Exhibit 5(a)
[LETTERHEAD OF FIRSTENERGY CORP.]
September 27, 2004
Metropolitan Edison Company
c/o FirstEnergy Corp.
76 South Main Street
Akron, Ohio 44308
Dear Ladies and Gentlemen:
I am Associate General Counsel of FirstEnergy Corp., an Ohio corporation ("FirstEnergy"). This opinion is furnished to you in connection with the preparation and filing by Metropolitan Edison Company, a Pennsylvania corporation and a wholly owned electric utility operating subsidiary of FirstEnergy (the "Company"), with the Securities and Exchange Commission (the "Commission") on the date hereof of the registration statement on Form S-4, as amended (the "Registration Statement") under the Securities Act of 1933 (the "Securities Act") relating to the proposed exchange by the Company of any and all of the Company's outstanding 4.875% Senior Notes due 2014 (the "Original Notes") for an equal principal amount of the Company's 4.875% Exchange Senior Notes due 2014 (the "Exchange Notes"). The Original Notes were, and the Exchange Notes will be, issued under the indenture, dated as of July 1, 1999 (the "Indenture"), between the Company and The Bank of New York, as trustee (the "Trustee").

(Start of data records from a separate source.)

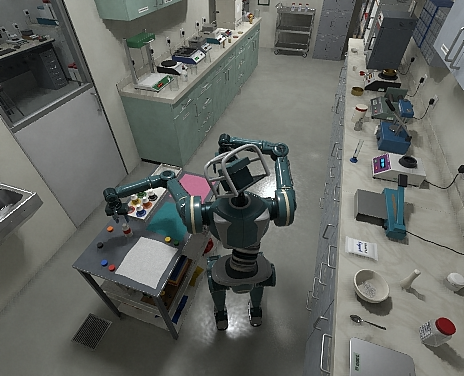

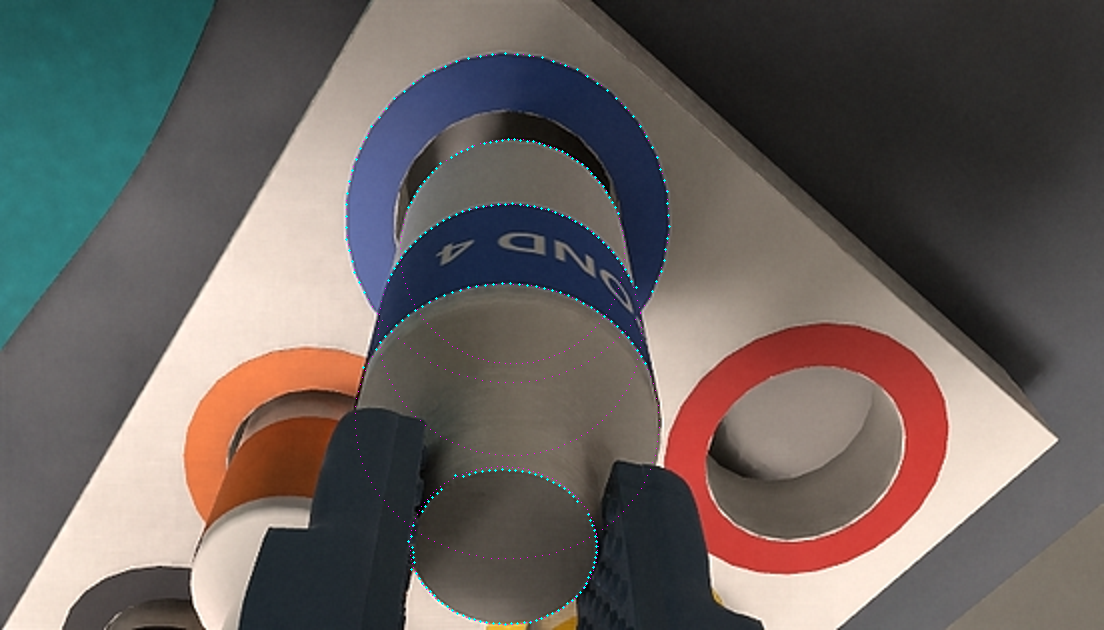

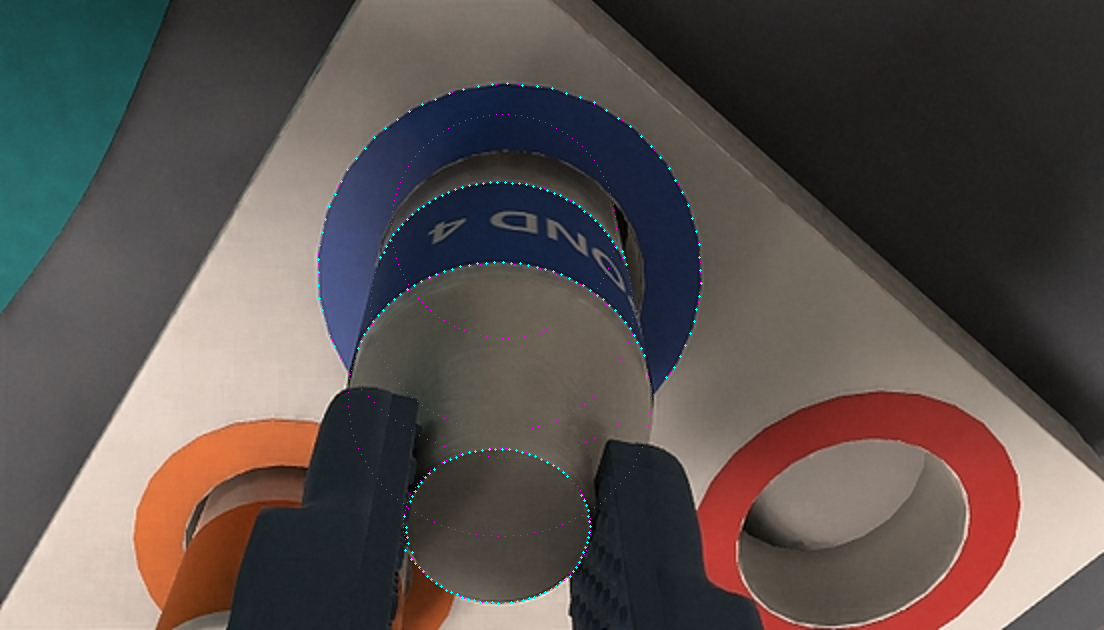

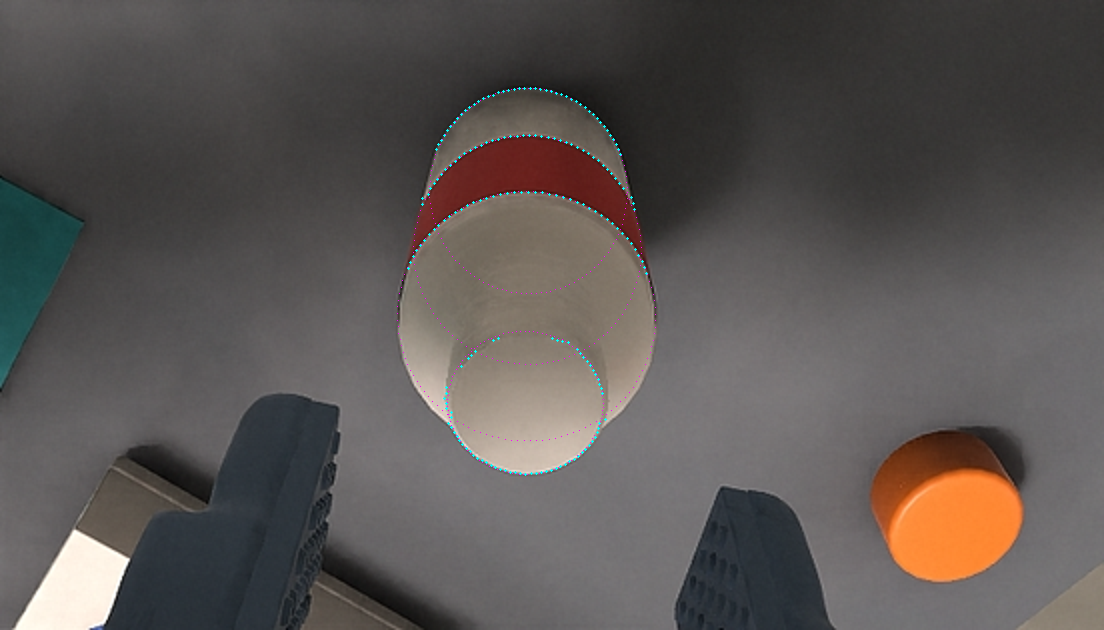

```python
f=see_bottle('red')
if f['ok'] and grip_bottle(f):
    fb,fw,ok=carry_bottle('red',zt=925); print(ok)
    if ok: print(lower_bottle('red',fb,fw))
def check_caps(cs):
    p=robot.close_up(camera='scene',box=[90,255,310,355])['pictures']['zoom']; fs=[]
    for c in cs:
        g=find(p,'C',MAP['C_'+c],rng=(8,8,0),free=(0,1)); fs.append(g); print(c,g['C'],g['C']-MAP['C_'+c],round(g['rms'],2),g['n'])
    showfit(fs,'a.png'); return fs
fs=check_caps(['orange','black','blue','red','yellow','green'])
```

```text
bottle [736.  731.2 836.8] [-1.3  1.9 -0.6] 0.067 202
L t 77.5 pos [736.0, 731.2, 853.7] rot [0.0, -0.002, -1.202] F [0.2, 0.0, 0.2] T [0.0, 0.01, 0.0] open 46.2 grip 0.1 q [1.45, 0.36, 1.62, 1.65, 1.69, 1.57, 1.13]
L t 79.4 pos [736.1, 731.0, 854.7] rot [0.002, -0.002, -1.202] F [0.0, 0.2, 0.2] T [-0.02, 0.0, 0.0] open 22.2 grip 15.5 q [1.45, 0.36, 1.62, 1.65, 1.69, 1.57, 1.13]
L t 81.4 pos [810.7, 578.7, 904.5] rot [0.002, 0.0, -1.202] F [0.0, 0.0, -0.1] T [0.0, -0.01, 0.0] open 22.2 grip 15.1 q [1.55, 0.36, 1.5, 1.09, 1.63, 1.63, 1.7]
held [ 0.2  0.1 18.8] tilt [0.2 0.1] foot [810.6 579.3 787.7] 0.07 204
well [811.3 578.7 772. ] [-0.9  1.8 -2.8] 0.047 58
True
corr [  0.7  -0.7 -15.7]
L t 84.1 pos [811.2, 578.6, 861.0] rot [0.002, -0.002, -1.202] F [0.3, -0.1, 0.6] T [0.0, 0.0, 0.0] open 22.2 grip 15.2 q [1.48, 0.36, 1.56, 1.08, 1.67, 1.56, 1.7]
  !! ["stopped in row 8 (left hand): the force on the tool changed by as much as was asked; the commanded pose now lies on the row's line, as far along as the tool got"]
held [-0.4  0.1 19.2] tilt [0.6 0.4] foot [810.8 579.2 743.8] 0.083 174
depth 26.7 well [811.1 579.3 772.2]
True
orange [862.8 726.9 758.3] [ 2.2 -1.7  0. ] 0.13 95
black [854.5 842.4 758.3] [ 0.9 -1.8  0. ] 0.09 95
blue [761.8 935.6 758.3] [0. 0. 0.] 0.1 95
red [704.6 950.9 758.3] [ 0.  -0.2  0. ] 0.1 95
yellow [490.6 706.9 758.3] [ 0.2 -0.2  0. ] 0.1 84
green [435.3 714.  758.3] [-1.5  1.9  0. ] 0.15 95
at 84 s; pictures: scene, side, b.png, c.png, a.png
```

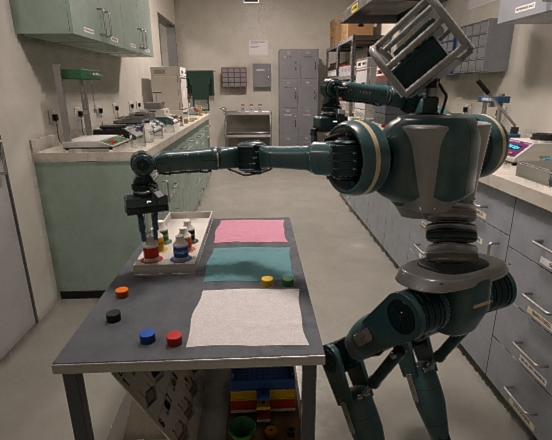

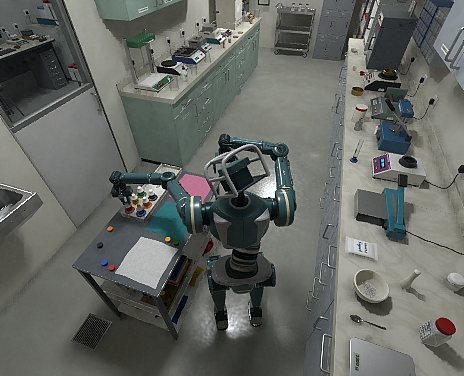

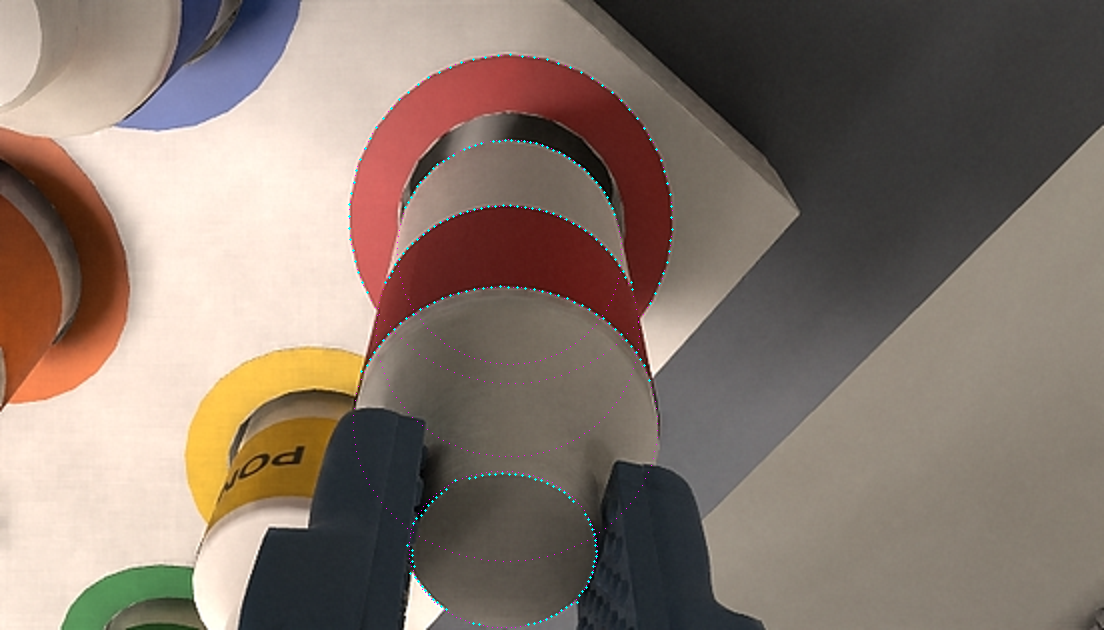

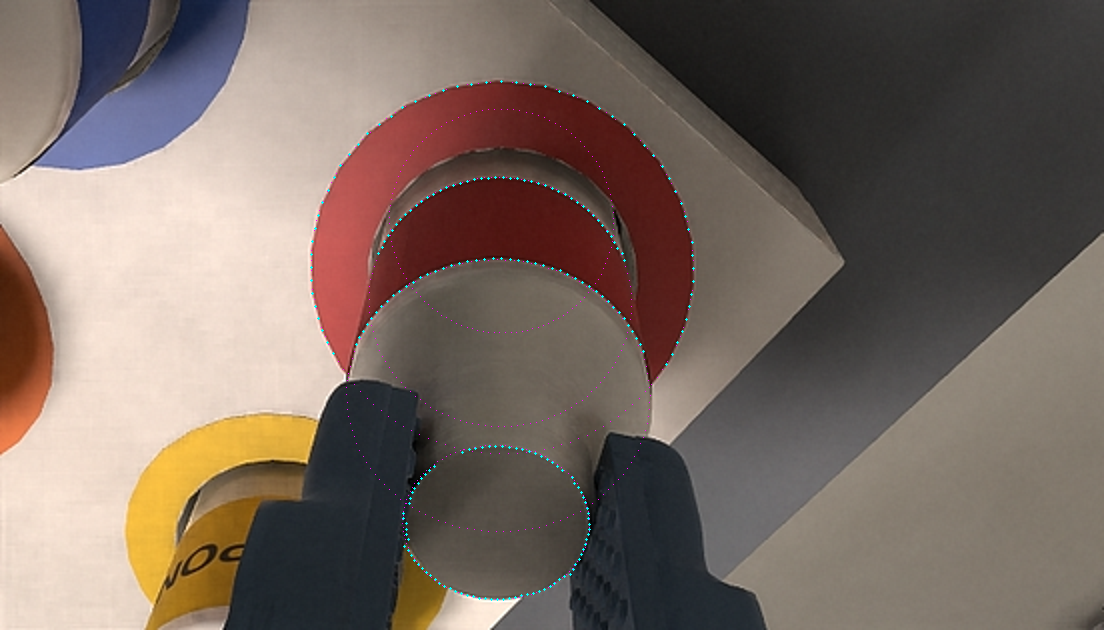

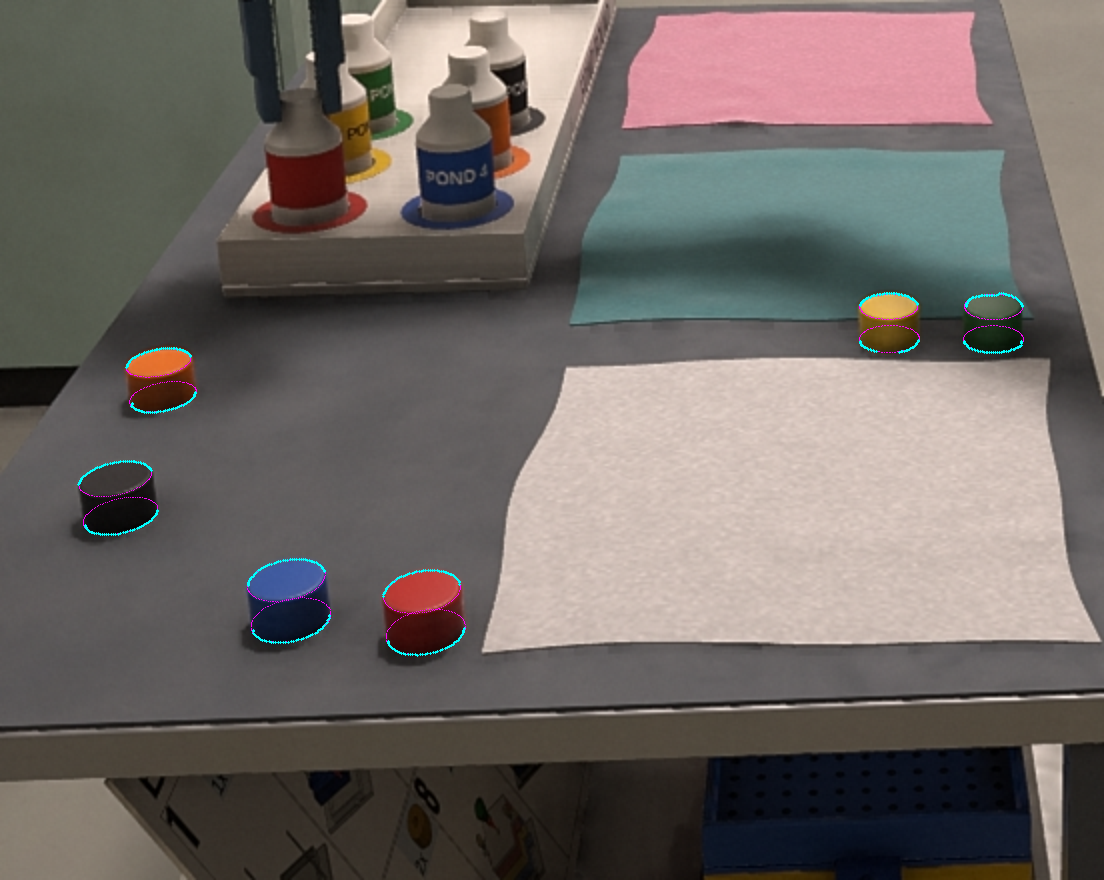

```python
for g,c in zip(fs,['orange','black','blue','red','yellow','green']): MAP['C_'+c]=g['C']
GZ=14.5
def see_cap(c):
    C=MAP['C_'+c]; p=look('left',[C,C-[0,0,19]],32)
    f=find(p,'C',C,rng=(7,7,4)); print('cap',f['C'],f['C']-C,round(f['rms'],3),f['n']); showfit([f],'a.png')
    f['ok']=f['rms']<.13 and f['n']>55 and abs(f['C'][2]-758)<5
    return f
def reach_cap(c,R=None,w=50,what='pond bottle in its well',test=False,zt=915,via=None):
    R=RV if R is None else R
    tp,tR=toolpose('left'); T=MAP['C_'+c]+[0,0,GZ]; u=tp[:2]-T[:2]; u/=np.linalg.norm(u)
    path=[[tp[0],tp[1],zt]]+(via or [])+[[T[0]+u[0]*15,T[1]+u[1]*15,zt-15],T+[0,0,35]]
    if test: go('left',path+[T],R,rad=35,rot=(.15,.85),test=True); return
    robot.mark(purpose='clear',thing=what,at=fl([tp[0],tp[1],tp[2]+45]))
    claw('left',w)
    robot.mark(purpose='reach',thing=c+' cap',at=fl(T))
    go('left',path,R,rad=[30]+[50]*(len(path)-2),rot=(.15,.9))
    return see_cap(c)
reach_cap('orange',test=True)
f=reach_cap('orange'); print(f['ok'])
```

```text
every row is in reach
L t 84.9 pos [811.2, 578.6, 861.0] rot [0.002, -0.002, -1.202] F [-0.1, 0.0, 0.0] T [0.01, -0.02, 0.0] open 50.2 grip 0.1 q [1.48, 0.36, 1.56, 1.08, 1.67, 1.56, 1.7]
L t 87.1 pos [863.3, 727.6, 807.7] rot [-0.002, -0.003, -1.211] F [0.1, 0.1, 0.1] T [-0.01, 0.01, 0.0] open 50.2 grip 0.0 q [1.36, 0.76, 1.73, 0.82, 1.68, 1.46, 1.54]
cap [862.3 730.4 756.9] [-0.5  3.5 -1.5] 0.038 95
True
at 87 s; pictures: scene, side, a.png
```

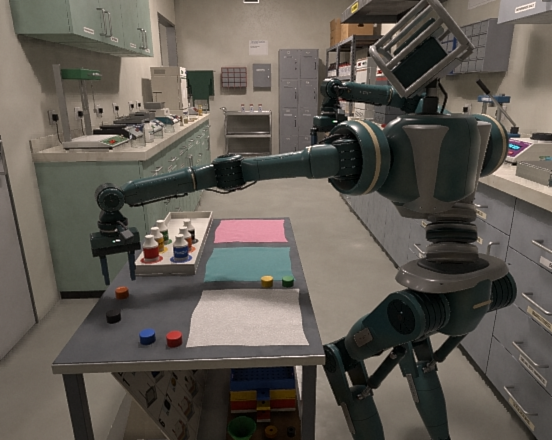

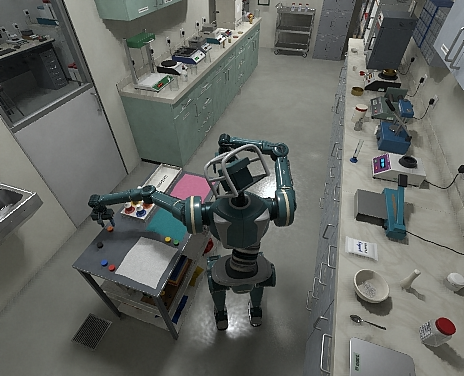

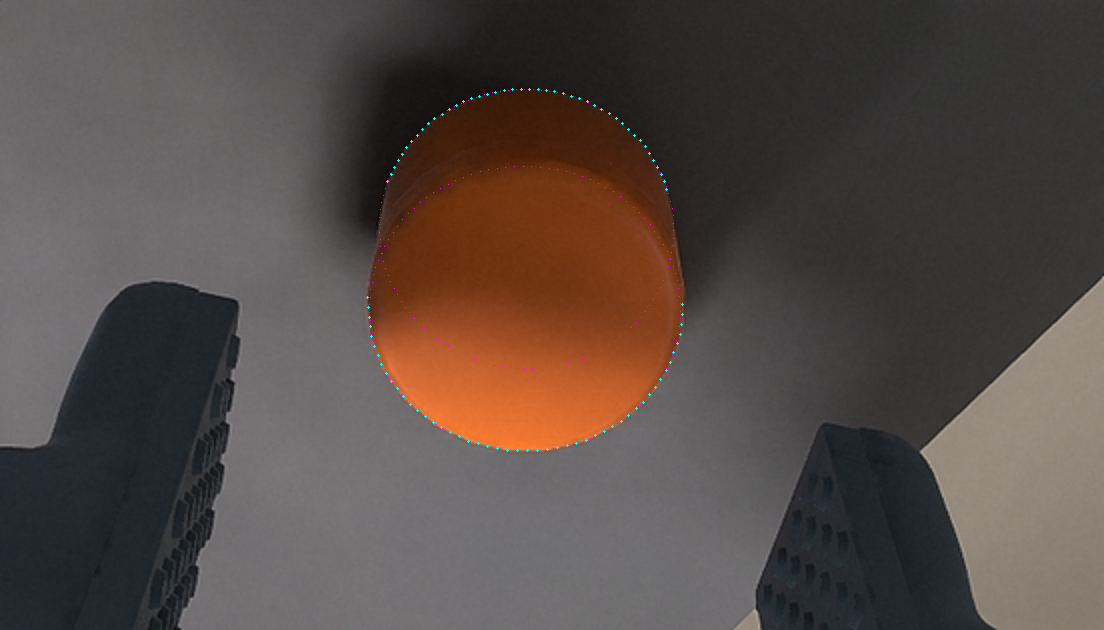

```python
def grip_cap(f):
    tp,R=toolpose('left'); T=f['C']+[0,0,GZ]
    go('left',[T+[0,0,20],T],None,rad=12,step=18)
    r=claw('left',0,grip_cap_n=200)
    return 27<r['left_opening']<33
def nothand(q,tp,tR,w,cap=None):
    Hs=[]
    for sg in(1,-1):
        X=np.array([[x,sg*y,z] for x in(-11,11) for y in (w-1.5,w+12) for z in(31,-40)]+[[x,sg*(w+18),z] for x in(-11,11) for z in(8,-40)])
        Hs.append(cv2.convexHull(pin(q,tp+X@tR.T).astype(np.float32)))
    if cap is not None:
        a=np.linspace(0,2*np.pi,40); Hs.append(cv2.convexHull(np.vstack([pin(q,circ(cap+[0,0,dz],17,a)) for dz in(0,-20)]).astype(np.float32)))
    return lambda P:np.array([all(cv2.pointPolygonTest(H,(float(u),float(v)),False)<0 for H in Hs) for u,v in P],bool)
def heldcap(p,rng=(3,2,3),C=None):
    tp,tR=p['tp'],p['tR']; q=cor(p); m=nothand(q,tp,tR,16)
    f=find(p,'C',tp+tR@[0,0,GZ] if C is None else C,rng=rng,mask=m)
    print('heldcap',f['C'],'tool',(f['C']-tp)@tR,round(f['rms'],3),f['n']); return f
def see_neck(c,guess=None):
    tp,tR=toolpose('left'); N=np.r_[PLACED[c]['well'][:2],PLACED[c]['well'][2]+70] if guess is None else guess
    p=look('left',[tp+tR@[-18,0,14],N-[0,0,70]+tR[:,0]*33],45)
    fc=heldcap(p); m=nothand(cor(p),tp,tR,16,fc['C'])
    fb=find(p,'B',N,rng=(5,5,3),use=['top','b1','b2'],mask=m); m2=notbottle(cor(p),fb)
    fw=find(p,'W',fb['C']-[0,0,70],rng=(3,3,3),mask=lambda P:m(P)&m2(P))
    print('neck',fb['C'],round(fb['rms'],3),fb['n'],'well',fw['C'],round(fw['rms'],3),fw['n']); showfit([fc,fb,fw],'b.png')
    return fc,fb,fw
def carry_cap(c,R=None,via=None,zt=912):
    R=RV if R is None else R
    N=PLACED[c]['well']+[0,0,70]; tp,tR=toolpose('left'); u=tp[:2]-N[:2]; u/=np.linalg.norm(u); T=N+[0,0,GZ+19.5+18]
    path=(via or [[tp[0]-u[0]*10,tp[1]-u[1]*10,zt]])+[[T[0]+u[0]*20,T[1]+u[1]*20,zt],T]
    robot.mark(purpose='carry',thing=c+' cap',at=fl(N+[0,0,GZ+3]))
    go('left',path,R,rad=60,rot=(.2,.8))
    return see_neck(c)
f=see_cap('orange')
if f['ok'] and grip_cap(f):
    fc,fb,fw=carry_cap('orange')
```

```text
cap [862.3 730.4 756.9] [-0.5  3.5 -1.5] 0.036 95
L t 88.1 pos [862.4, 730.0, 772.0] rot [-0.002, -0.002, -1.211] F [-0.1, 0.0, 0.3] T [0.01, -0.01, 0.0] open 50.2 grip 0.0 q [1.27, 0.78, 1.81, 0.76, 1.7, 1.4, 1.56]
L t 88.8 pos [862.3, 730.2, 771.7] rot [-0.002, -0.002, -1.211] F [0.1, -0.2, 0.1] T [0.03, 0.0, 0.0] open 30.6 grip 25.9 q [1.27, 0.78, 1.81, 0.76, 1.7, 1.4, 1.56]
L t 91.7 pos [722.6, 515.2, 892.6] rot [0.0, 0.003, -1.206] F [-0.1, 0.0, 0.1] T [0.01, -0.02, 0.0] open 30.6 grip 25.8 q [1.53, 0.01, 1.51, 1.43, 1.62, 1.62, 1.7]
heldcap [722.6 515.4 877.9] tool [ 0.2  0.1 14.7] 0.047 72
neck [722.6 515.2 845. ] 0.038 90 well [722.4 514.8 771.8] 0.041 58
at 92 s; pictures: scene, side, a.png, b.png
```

In connection with this opinion, I or persons under my supervision have reviewed originals or copies, certified or otherwise identified to my satisfaction, of the Registration Statement, including the prospectus comprising a part thereof (the "Prospectus"), the Indenture, the Company's Restated Articles of Incorporation and the Company's Bylaws, as amended. In addition, I or persons under my supervision have reviewed originals, or copies certified or otherwise identified to my satisfaction, of such other instruments, certificates, records and documents and such certificates or comparable documents of public officials and of officers and representatives of the Company, and have reviewed such questions of law, as I have deemed necessary or appropriate for purposes of this opinion. In such review, I have assumed the genuineness of all signatures, the authenticity of all documents submitted to me as originals, the conformity to the original documents of all documents submitted as copies and the authenticity of the originals of such latter documents.
Based upon the foregoing, and subject to the qualifications and limitations stated herein, I am of the opinion that
1. The Company is a corporation duly incorporated and validly existing in good standing under the laws of the State of Pennsylvania.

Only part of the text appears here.